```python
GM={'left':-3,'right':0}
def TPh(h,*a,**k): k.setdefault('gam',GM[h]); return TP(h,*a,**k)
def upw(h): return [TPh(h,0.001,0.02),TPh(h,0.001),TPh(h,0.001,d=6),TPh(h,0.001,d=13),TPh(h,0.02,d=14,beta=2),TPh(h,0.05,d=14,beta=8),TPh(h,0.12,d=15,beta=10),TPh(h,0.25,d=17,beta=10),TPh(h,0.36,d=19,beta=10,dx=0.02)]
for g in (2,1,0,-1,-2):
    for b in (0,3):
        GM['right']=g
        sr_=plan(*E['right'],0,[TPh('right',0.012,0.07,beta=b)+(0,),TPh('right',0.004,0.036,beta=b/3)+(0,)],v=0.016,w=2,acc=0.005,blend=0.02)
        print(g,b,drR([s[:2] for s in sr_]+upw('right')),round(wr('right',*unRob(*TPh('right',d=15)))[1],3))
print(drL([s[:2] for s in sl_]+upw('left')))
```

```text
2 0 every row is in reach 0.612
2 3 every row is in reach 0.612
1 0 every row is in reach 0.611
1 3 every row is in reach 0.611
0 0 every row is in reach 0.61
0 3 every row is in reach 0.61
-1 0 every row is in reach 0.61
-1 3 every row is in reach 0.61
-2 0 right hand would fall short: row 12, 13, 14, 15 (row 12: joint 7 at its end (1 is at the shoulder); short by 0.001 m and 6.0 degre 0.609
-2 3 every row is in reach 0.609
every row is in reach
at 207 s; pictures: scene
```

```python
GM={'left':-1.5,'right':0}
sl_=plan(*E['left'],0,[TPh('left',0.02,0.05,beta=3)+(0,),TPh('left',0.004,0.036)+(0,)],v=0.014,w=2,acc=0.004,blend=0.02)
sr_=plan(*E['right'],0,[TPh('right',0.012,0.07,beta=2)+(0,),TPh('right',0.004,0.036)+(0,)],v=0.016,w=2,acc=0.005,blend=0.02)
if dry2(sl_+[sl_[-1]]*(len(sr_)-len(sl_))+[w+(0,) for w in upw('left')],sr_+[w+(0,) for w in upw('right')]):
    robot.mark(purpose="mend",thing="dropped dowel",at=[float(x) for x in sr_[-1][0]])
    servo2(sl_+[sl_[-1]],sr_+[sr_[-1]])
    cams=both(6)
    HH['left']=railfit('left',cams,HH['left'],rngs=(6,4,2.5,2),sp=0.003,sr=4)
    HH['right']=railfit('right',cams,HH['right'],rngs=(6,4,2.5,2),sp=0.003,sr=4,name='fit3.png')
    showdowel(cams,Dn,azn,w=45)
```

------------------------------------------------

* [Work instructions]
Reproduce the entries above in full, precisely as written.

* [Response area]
```python
GM={'left':-3,'right':0}
def TPh(h,*a,**k): k.setdefault('gam',GM[h]); return TP(h,*a,**k)
def upw(h): return [TPh(h,0.001,0.02),TPh(h,0.001),TPh(h,0.001,d=6),TPh(h,0.001,d=13),TPh(h,0.02,d=14,beta=2),TPh(h,0.05,d=14,beta=8),TPh(h,0.12,d=15,beta=10),TPh(h,0.25,d=17,beta=10),TPh(h,0.36,d=19,beta=10,dx=0.02)]
for g in (2,1,0,-1,-2):
    for b in (0,3):
        GM['right']=g
        sr_=plan(*E['right'],0,[TPh('right',0.012,0.07,beta=b)+(0,),TPh('right',0.004,0.036,beta=b/3)+(0,)],v=0.016,w=2,acc=0.005,blend=0.02)
        print(g,b,drR([s[:2] for s in sr_]+upw('right')),round(wr('right',*unRob(*TPh('right',d=15)))[1],3))
print(drL([s[:2] for s in sl_]+upw('left')))
```

```text
2 0 every row is in reach 0.612
2 3 every row is in reach 0.612
1 0 every row is in reach 0.611
1 3 every row is in reach 0.611
0 0 every row is in reach 0.61
0 3 every row is in reach 0.61
-1 0 every row is in reach 0.61
-1 3 every row is in reach 0.61
-2 0 right hand would fall short: row 12, 13, 14, 15 (row 12: joint 7 at its end (1 is at the shoulder); short by 0.001 m and 6.0 degre 0.609
-2 3 every row is in reach 0.609
every row is in reach
at 207 s; pictures: scene
```

```python
GM={'left':-1.5,'right':0}
sl_=plan(*E['left'],0,[TPh('left',0.02,0.05,beta=3)+(0,),TPh('left',0.004,0.036)+(0,)],v=0.014,w=2,acc=0.004,blend=0.02)
sr_=plan(*E['right'],0,[TPh('right',0.012,0.07,beta=2)+(0,),TPh('right',0.004,0.036)+(0,)],v=0.016,w=2,acc=0.005,blend=0.02)
if dry2(sl_+[sl_[-1]]*(len(sr_)-len(sl_))+[w+(0,) for w in upw('left')],sr_+[w+(0,) for w in upw('right')]):
    robot.mark(purpose="mend",thing="dropped dowel",at=[float(x) for x in sr_[-1][0]])
    servo2(sl_+[sl_[-1]],sr_+[sr_[-1]])
    cams=both(6)
    HH['left']=railfit('left',cams,HH['left'],rngs=(6,4,2.5,2),sp=0.003,sr=4)
    HH['right']=railfit('right',cams,HH['right'],rngs=(6,4,2.5,2),sp=0.003,sr=4,name='fit3.png')
    showdowel(cams,Dn,azn,w=45)
```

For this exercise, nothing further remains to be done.